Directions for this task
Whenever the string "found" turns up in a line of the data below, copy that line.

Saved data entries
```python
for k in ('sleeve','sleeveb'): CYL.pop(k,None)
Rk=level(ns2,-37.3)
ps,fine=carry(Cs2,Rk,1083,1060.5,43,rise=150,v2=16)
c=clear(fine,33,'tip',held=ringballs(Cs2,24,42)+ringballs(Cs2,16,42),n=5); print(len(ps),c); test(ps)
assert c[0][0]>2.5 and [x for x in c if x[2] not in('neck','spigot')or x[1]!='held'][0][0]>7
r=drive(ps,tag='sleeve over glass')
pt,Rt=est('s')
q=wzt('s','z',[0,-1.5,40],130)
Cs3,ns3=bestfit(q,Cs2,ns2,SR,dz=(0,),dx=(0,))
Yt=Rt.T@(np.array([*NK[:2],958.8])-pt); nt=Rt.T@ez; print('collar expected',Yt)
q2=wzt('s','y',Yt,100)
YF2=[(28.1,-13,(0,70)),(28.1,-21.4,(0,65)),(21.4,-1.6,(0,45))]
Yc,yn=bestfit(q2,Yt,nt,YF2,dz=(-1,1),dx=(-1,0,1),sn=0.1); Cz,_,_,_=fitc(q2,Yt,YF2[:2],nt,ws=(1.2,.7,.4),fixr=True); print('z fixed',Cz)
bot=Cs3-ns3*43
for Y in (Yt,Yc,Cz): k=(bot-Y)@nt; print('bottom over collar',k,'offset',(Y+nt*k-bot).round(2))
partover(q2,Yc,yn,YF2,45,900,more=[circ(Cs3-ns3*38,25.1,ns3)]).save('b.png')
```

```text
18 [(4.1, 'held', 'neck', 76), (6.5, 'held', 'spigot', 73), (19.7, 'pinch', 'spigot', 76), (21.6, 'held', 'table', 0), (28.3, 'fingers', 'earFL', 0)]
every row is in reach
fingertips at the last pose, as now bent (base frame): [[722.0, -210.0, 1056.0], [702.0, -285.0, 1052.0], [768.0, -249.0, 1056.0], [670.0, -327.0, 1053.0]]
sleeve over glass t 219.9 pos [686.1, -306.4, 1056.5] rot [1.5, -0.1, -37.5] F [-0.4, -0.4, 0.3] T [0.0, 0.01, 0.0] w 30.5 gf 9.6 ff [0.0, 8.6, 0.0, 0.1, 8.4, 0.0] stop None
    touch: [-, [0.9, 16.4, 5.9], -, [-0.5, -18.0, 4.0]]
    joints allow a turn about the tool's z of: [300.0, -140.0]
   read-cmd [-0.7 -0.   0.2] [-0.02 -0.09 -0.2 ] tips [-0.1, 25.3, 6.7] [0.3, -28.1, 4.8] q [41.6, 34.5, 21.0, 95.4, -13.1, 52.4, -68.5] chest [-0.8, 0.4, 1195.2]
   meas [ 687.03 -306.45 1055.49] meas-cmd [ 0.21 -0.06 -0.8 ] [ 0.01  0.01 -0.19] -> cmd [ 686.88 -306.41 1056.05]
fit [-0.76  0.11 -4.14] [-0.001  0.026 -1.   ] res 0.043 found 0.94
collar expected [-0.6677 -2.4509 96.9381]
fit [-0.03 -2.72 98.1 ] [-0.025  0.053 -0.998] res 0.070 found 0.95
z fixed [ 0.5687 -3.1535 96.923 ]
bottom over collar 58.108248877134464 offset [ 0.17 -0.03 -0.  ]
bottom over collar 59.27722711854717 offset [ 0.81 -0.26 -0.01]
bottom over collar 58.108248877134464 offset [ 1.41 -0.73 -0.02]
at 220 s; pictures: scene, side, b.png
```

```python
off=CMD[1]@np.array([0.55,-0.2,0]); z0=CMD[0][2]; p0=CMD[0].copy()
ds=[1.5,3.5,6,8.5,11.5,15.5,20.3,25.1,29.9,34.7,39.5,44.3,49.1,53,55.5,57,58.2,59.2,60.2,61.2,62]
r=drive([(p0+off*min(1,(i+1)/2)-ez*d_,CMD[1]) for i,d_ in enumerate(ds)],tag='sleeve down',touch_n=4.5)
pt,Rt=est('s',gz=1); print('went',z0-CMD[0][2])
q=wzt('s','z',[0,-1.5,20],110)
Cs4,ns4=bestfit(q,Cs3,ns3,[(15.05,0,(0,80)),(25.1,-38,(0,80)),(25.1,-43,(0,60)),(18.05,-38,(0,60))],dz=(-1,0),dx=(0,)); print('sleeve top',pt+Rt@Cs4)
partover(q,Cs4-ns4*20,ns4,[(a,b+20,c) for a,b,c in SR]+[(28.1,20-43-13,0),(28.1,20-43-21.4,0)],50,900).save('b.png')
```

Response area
fit [-0.76  0.11 -4.14] [-0.001  0.026 -1.   ] res 0.043 found 0.94
fit [-0.03 -2.72 98.1 ] [-0.025  0.053 -0.998] res 0.070 found 0.95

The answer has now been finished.